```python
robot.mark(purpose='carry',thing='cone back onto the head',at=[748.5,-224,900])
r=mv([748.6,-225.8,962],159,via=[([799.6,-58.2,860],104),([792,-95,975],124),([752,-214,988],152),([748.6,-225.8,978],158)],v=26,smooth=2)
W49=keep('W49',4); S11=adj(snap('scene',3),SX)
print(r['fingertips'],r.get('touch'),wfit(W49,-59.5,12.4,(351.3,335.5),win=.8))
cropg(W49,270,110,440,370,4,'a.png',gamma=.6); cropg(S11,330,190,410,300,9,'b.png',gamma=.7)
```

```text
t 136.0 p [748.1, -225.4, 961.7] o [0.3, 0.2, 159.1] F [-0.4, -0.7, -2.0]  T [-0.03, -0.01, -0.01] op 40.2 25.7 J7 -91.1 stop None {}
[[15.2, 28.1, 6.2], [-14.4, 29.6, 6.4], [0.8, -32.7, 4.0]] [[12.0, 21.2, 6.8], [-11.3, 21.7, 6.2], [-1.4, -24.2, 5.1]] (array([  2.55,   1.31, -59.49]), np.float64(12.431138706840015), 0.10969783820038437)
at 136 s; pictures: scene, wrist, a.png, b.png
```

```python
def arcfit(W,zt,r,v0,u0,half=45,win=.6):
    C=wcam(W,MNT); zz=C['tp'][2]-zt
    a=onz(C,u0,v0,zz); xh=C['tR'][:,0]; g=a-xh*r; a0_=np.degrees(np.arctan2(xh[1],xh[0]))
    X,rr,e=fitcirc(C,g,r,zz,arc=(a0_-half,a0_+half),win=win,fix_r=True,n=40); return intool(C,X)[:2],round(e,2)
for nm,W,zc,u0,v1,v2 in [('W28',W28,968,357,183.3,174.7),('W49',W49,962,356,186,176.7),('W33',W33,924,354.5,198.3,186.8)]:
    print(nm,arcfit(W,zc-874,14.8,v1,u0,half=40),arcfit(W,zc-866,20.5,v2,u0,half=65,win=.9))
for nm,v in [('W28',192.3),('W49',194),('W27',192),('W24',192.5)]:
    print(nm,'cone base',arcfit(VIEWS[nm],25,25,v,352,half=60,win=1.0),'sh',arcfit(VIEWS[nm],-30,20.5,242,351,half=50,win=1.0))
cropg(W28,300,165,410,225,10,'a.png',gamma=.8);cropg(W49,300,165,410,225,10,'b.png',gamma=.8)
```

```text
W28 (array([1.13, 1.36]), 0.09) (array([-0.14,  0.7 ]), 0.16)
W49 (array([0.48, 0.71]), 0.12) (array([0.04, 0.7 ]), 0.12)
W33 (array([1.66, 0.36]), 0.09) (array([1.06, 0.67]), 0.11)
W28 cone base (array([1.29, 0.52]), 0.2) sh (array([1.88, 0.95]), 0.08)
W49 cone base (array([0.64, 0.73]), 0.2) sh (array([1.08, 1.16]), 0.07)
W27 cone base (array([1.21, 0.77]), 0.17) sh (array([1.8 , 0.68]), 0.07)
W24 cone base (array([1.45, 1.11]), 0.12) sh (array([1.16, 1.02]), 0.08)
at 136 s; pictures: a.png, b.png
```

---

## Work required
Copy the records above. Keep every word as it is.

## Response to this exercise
```python
robot.mark(purpose='carry',thing='cone back onto the head',at=[748.5,-224,900])
r=mv([748.6,-225.8,962],159,via=[([799.6,-58.2,860],104),([792,-95,975],124),([752,-214,988],152),([748.6,-225.8,978],158)],v=26,smooth=2)
W49=keep('W49',4); S11=adj(snap('scene',3),SX)
print(r['fingertips'],r.get('touch'),wfit(W49,-59.5,12.4,(351.3,335.5),win=.8))
cropg(W49,270,110,440,370,4,'a.png',gamma=.6); cropg(S11,330,190,410,300,9,'b.png',gamma=.7)
```

```text
t 136.0 p [748.1, -225.4, 961.7] o [0.3, 0.2, 159.1] F [-0.4, -0.7, -2.0]  T [-0.03, -0.01, -0.01] op 40.2 25.7 J7 -91.1 stop None {}
[[15.2, 28.1, 6.2], [-14.4, 29.6, 6.4], [0.8, -32.7, 4.0]] [[12.0, 21.2, 6.8], [-11.3, 21.7, 6.2], [-1.4, -24.2, 5.1]] (array([  2.55,   1.31, -59.49]), np.float64(12.431138706840015), 0.10969783820038437)
at 136 s; pictures: scene, wrist, a.png, b.png
```

```python
def arcfit(W,zt,r,v0,u0,half=45,win=.6):
    C=wcam(W,MNT); zz=C['tp'][2]-zt
    a=onz(C,u0,v0,zz); xh=C['tR'][:,0]; g=a-xh*r; a0_=np.degrees(np.arctan2(xh[1],xh[0]))
    X,rr,e=fitcirc(C,g,r,zz,arc=(a0_-half,a0_+half),win=win,fix_r=True,n=40); return intool(C,X)[:2],round(e,2)
for nm,W,zc,u0,v1,v2 in [('W28',W28,968,357,183.3,174.7),('W49',W49,962,356,186,176.7),('W33',W33,924,354.5,198.3,186.8)]:
    print(nm,arcfit(W,zc-874,14.8,v1,u0,half=40),arcfit(W,zc-866,20.5,v2,u0,half=65,win=.9))
for nm,v in [('W28',192.3),('W49',194),('W27',192),('W24',192.5)]:
    print(nm,'cone base',arcfit(VIEWS[nm],25,25,v,352,half=60,win=1.0),'sh',arcfit(VIEWS[nm],-30,20.5,242,351,half=50,win=1.0))
cropg(W28,300,165,410,225,10,'a.png',gamma=.8);cropg(W49,300,165,410,225,10,'b.png',gamma=.8)
```

```text
W28 (array([1.13, 1.36]), 0.09) (array([-0.14,  0.7 ]), 0.16)
W49 (array([0.48, 0.71]), 0.12) (array([0.04, 0.7 ]), 0.12)
W33 (array([1.66, 0.36]), 0.09) (array([1.06, 0.67]), 0.11)
W28 cone base (array([1.29, 0.52]), 0.2) sh (array([1.88, 0.95]), 0.08)
W49 cone base (array([0.64, 0.73]), 0.2) sh (array([1.08, 1.16]), 0.07)
W27 cone base (array([1.21, 0.77]), 0.17) sh (array([1.8 , 0.68]), 0.07)
W24 cone base (array([1.45, 1.11]), 0.12) sh (array([1.16, 1.02]), 0.08)
at 136 s; pictures: a.png, b.png
```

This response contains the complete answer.